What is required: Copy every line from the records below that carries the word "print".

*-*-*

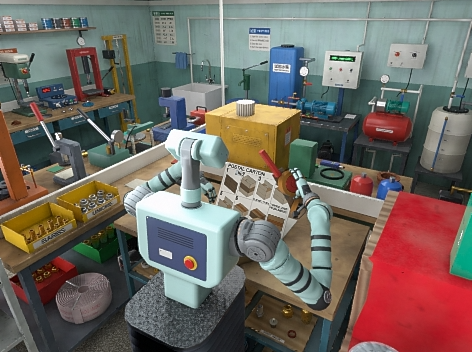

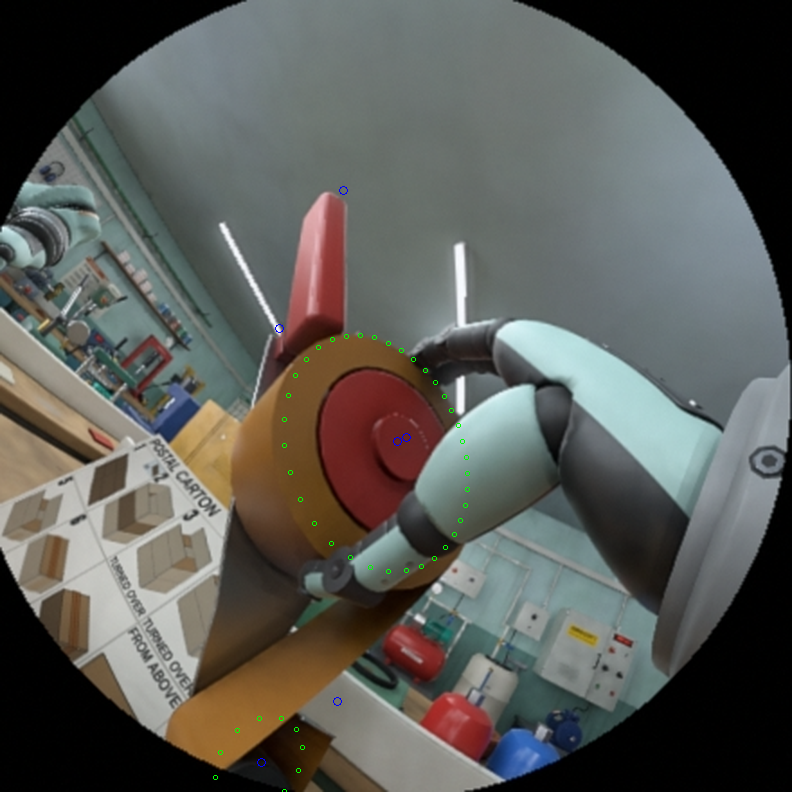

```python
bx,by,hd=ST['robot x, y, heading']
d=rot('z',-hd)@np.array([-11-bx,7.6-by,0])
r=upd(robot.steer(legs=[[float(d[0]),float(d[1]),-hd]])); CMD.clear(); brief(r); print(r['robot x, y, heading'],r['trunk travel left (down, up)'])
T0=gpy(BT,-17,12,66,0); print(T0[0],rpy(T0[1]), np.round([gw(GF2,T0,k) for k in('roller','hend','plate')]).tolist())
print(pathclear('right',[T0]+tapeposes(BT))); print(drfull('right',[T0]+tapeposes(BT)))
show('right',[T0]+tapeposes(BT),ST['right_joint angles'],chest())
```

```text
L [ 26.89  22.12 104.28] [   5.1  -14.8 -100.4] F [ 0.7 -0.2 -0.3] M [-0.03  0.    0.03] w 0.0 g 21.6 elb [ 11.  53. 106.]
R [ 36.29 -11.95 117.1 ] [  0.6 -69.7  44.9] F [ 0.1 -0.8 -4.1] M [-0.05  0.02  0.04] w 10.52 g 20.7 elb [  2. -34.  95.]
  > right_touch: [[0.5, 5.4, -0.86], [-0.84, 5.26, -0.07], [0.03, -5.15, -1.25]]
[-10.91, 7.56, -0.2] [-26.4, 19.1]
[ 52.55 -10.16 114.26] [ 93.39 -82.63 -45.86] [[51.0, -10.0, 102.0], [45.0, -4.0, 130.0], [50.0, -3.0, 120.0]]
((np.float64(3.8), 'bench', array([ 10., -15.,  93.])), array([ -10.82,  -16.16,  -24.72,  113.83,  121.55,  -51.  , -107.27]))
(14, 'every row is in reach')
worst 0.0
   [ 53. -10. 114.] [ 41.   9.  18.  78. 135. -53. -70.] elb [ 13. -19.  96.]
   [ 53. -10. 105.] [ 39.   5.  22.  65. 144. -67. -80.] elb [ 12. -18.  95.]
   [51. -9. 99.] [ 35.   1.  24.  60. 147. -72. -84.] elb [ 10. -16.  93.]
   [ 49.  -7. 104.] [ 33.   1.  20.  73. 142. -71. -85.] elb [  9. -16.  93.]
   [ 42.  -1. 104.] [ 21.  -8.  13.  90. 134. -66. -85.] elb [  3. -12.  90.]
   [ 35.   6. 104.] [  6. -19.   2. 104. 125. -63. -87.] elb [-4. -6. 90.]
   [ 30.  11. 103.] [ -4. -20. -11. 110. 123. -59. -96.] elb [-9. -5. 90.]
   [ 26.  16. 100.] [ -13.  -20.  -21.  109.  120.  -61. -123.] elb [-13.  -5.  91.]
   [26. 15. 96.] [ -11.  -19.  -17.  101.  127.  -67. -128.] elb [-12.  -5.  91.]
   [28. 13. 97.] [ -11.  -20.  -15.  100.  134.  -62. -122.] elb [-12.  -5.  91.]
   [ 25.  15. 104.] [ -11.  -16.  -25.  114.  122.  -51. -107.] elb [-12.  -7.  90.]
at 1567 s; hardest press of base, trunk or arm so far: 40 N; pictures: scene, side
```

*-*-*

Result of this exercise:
r=upd(robot.steer(legs=[[float(d[0]),float(d[1]),-hd]])); CMD.clear(); brief(r); print(r['robot x, y, heading'],r['trunk travel left (down, up)'])
T0=gpy(BT,-17,12,66,0); print(T0[0],rpy(T0[1]), np.round([gw(GF2,T0,k) for k in('roller','hend','plate')]).tolist())
print(pathclear('right',[T0]+tapeposes(BT))); print(drfull('right',[T0]+tapeposes(BT)))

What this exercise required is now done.